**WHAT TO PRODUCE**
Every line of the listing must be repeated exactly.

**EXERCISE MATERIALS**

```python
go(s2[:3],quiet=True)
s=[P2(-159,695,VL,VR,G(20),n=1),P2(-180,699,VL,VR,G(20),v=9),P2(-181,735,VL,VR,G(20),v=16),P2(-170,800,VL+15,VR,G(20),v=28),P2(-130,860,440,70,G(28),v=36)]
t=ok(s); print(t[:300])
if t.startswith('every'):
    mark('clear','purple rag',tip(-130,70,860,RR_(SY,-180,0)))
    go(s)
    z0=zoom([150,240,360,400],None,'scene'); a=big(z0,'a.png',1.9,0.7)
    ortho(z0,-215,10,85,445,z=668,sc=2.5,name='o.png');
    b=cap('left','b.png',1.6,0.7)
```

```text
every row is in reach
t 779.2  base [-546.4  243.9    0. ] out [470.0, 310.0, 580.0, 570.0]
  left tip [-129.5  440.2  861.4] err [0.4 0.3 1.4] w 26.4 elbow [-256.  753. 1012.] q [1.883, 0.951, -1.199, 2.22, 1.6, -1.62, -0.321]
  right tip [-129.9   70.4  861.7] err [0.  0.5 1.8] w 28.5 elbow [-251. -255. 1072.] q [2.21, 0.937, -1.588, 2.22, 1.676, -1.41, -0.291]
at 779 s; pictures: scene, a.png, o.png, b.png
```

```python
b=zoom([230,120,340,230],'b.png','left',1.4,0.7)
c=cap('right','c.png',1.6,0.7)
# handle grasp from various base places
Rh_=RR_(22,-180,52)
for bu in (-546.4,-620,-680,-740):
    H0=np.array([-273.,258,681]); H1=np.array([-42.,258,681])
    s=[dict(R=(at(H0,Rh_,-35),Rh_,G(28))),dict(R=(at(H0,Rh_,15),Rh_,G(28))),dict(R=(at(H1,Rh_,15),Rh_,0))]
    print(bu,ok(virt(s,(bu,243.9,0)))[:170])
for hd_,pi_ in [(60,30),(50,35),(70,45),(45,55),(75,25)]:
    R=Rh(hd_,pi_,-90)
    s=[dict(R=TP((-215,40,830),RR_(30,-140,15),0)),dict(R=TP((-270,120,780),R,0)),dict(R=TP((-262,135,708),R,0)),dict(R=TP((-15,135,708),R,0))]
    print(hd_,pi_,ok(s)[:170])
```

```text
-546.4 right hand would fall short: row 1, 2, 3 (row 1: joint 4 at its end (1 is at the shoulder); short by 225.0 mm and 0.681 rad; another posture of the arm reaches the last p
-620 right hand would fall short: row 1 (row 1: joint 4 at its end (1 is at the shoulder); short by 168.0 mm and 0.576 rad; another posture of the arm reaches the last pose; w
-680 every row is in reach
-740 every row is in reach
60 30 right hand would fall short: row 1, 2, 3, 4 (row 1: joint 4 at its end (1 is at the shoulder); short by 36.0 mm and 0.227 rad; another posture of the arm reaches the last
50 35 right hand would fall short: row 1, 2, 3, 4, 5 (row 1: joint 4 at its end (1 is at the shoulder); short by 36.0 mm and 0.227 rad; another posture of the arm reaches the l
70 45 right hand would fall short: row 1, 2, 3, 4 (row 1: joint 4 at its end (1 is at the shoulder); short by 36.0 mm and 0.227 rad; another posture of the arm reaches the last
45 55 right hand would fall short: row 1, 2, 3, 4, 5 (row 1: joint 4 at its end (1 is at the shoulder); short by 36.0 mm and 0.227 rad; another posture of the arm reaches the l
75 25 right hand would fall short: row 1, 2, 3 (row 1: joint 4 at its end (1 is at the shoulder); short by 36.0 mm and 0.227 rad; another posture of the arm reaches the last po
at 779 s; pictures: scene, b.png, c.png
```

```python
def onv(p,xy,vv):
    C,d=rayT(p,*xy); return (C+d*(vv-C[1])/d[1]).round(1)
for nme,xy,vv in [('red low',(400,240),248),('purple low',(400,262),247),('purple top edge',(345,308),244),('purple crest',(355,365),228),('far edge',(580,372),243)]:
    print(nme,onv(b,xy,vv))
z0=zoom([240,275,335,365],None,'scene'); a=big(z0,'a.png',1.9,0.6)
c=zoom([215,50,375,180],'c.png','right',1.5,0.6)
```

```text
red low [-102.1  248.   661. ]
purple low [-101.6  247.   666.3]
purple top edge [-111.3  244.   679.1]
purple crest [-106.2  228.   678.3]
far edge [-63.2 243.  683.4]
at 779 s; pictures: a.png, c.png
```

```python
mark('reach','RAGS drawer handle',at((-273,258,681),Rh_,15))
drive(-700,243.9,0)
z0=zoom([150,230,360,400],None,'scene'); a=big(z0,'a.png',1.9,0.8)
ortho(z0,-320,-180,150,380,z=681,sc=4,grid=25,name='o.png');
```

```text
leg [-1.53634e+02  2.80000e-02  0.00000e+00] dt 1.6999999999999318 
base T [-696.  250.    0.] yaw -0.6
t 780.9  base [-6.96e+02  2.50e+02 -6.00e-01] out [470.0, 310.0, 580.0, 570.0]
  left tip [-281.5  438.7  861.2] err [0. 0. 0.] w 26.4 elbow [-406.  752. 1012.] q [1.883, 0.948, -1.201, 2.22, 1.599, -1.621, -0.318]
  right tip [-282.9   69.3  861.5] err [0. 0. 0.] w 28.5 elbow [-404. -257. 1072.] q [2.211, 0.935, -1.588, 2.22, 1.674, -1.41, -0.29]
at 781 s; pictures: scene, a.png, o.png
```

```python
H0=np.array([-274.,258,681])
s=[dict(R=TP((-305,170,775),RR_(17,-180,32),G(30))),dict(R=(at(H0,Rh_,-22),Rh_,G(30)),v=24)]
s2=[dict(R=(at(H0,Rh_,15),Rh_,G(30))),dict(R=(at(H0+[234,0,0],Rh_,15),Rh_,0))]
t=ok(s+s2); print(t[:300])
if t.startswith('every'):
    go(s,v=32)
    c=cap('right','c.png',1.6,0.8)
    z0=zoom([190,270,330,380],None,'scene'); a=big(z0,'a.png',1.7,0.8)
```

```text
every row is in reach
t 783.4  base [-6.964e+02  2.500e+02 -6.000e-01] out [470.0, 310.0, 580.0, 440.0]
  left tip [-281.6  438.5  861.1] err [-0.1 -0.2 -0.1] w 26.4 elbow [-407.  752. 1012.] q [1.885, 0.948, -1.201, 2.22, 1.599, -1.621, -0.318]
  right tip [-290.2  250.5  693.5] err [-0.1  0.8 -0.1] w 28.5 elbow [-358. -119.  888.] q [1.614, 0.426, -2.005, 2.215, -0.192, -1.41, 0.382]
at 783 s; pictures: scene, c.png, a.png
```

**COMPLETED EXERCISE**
```python
go(s2[:3],quiet=True)
s=[P2(-159,695,VL,VR,G(20),n=1),P2(-180,699,VL,VR,G(20),v=9),P2(-181,735,VL,VR,G(20),v=16),P2(-170,800,VL+15,VR,G(20),v=28),P2(-130,860,440,70,G(28),v=36)]
t=ok(s); print(t[:300])
if t.startswith('every'):
    mark('clear','purple rag',tip(-130,70,860,RR_(SY,-180,0)))
    go(s)
    z0=zoom([150,240,360,400],None,'scene'); a=big(z0,'a.png',1.9,0.7)
    ortho(z0,-215,10,85,445,z=668,sc=2.5,name='o.png');
    b=cap('left','b.png',1.6,0.7)
```

```text
every row is in reach
t 779.2  base [-546.4  243.9    0. ] out [470.0, 310.0, 580.0, 570.0]
  left tip [-129.5  440.2  861.4] err [0.4 0.3 1.4] w 26.4 elbow [-256.  753. 1012.] q [1.883, 0.951, -1.199, 2.22, 1.6, -1.62, -0.321]
  right tip [-129.9   70.4  861.7] err [0.  0.5 1.8] w 28.5 elbow [-251. -255. 1072.] q [2.21, 0.937, -1.588, 2.22, 1.676, -1.41, -0.291]
at 779 s; pictures: scene, a.png, o.png, b.png
```

```python
b=zoom([230,120,340,230],'b.png','left',1.4,0.7)
c=cap('right','c.png',1.6,0.7)
# handle grasp from various base places
Rh_=RR_(22,-180,52)
for bu in (-546.4,-620,-680,-740):
    H0=np.array([-273.,258,681]); H1=np.array([-42.,258,681])
    s=[dict(R=(at(H0,Rh_,-35),Rh_,G(28))),dict(R=(at(H0,Rh_,15),Rh_,G(28))),dict(R=(at(H1,Rh_,15),Rh_,0))]
    print(bu,ok(virt(s,(bu,243.9,0)))[:170])
for hd_,pi_ in [(60,30),(50,35),(70,45),(45,55),(75,25)]:
    R=Rh(hd_,pi_,-90)
    s=[dict(R=TP((-215,40,830),RR_(30,-140,15),0)),dict(R=TP((-270,120,780),R,0)),dict(R=TP((-262,135,708),R,0)),dict(R=TP((-15,135,708),R,0))]
    print(hd_,pi_,ok(s)[:170])
```

```text
-546.4 right hand would fall short: row 1, 2, 3 (row 1: joint 4 at its end (1 is at the shoulder); short by 225.0 mm and 0.681 rad; another posture of the arm reaches the last p
-620 right hand would fall short: row 1 (row 1: joint 4 at its end (1 is at the shoulder); short by 168.0 mm and 0.576 rad; another posture of the arm reaches the last pose; w
-680 every row is in reach
-740 every row is in reach
60 30 right hand would fall short: row 1, 2, 3, 4 (row 1: joint 4 at its end (1 is at the shoulder); short by 36.0 mm and 0.227 rad; another posture of the arm reaches the last
50 35 right hand would fall short: row 1, 2, 3, 4, 5 (row 1: joint 4 at its end (1 is at the shoulder); short by 36.0 mm and 0.227 rad; another posture of the arm reaches the l
70 45 right hand would fall short: row 1, 2, 3, 4 (row 1: joint 4 at its end (1 is at the shoulder); short by 36.0 mm and 0.227 rad; another posture of the arm reaches the last
45 55 right hand would fall short: row 1, 2, 3, 4, 5 (row 1: joint 4 at its end (1 is at the shoulder); short by 36.0 mm and 0.227 rad; another posture of the arm reaches the l
75 25 right hand would fall short: row 1, 2, 3 (row 1: joint 4 at its end (1 is at the shoulder); short by 36.0 mm and 0.227 rad; another posture of the arm reaches the last po
at 779 s; pictures: scene, b.png, c.png
```

```python
def onv(p,xy,vv):
    C,d=rayT(p,*xy); return (C+d*(vv-C[1])/d[1]).round(1)
for nme,xy,vv in [('red low',(400,240),248),('purple low',(400,262),247),('purple top edge',(345,308),244),('purple crest',(355,365),228),('far edge',(580,372),243)]:
    print(nme,onv(b,xy,vv))
z0=zoom([240,275,335,365],None,'scene'); a=big(z0,'a.png',1.9,0.6)
c=zoom([215,50,375,180],'c.png','right',1.5,0.6)
```

```text
red low [-102.1  248.   661. ]
purple low [-101.6  247.   666.3]
purple top edge [-111.3  244.   679.1]
purple crest [-106.2  228.   678.3]
far edge [-63.2 243.  683.4]
at 779 s; pictures: a.png, c.png
```

```python
mark('reach','RAGS drawer handle',at((-273,258,681),Rh_,15))
drive(-700,243.9,0)
z0=zoom([150,230,360,400],None,'scene'); a=big(z0,'a.png',1.9,0.8)
ortho(z0,-320,-180,150,380,z=681,sc=4,grid=25,name='o.png');
```

```text
leg [-1.53634e+02  2.80000e-02  0.00000e+00] dt 1.6999999999999318 
base T [-696.  250.    0.] yaw -0.6
t 780.9  base [-6.96e+02  2.50e+02 -6.00e-01] out [470.0, 310.0, 580.0, 570.0]
  left tip [-281.5  438.7  861.2] err [0. 0. 0.] w 26.4 elbow [-406.  752. 1012.] q [1.883, 0.948, -1.201, 2.22, 1.599, -1.621, -0.318]
  right tip [-282.9   69.3  861.5] err [0. 0. 0.] w 28.5 elbow [-404. -257. 1072.] q [2.211, 0.935, -1.588, 2.22, 1.674, -1.41, -0.29]
at 781 s; pictures: scene, a.png, o.png
```

```python
H0=np.array([-274.,258,681])
s=[dict(R=TP((-305,170,775),RR_(17,-180,32),G(30))),dict(R=(at(H0,Rh_,-22),Rh_,G(30)),v=24)]
s2=[dict(R=(at(H0,Rh_,15),Rh_,G(30))),dict(R=(at(H0+[234,0,0],Rh_,15),Rh_,0))]
t=ok(s+s2); print(t[:300])
if t.startswith('every'):
    go(s,v=32)
    c=cap('right','c.png',1.6,0.8)
    z0=zoom([190,270,330,380],None,'scene'); a=big(z0,'a.png',1.7,0.8)
```

```text
every row is in reach
t 783.4  base [-6.964e+02  2.500e+02 -6.000e-01] out [470.0, 310.0, 580.0, 440.0]
  left tip [-281.6  438.5  861.1] err [-0.1 -0.2 -0.1] w 26.4 elbow [-407.  752. 1012.] q [1.885, 0.948, -1.201, 2.22, 1.599, -1.621, -0.318]
  right tip [-290.2  250.5  693.5] err [-0.1  0.8 -0.1] w 28.5 elbow [-358. -119.  888.] q [1.614, 0.426, -2.005, 2.215, -0.192, -1.41, 0.382]
at 783 s; pictures: scene, c.png, a.png
```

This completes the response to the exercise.